Of course, I was interested to see what Gardner said about musical intelligence, since I would think that people who are involved in a group drumming exercise might want to know something about their innate musical intelligence. The chapter was interesting, and I focused on his description of the evolution of music cultures: Stone Age instruments have been found, and the fact that there is presumptive evidence that music played a societal role in organizing work groups, hunting parties, and religious rites (p. 115). Gardner also states that there is "a core set of abilities crucial to all participation in the musical experience of a culture. These core abilities should be found in any normal individual brought into regular contact with any kind of music" (p. 104) My point would be to emphasize to participants that, despite a belief they may hold that they "are not musical", that there are basic ways that they make music, and that drumming and rhythm is one of them. Yes, they are musical and we can all participate in this kind of music! Rhythm is very basic, and it is something that we are all attuned to; just listen to your heartbeat, and you will see that you have an innate rhythm. Just tap your feet to some music that you like, and you know that you have rhythm.

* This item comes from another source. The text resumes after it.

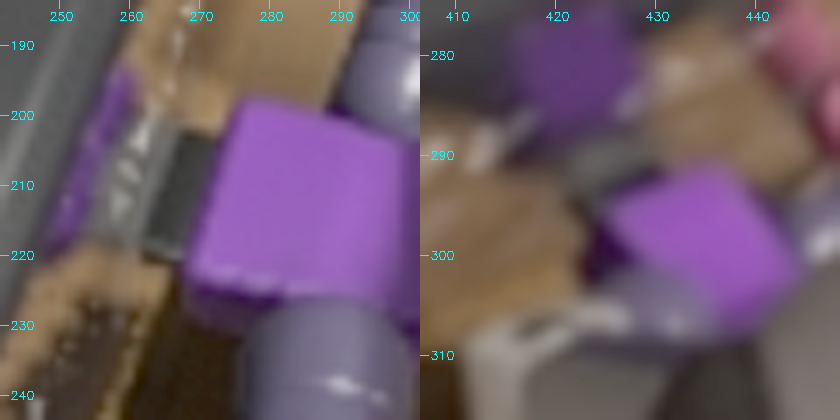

While I did not delve into Frames of Mind too deeply, I did learn some things. The book was written in an academic, sometimes stilted style which I sometimes go for, and sometimes think it gets in the way of my understanding. However, I think his attempt to expand the notion of what it means to be "intelligent", is very creative and important to today's world. We need to see how we all have a unique set of abilities, but we also have much in common. All of this is to say that I am glad that I read selections of Gardner's book, if only to get some background and (hopefully) to bring some of these concepts into my group team building sessions. I think I now have a more informed perspective, and can recognize different kinds of intelligences that are at work in everybody.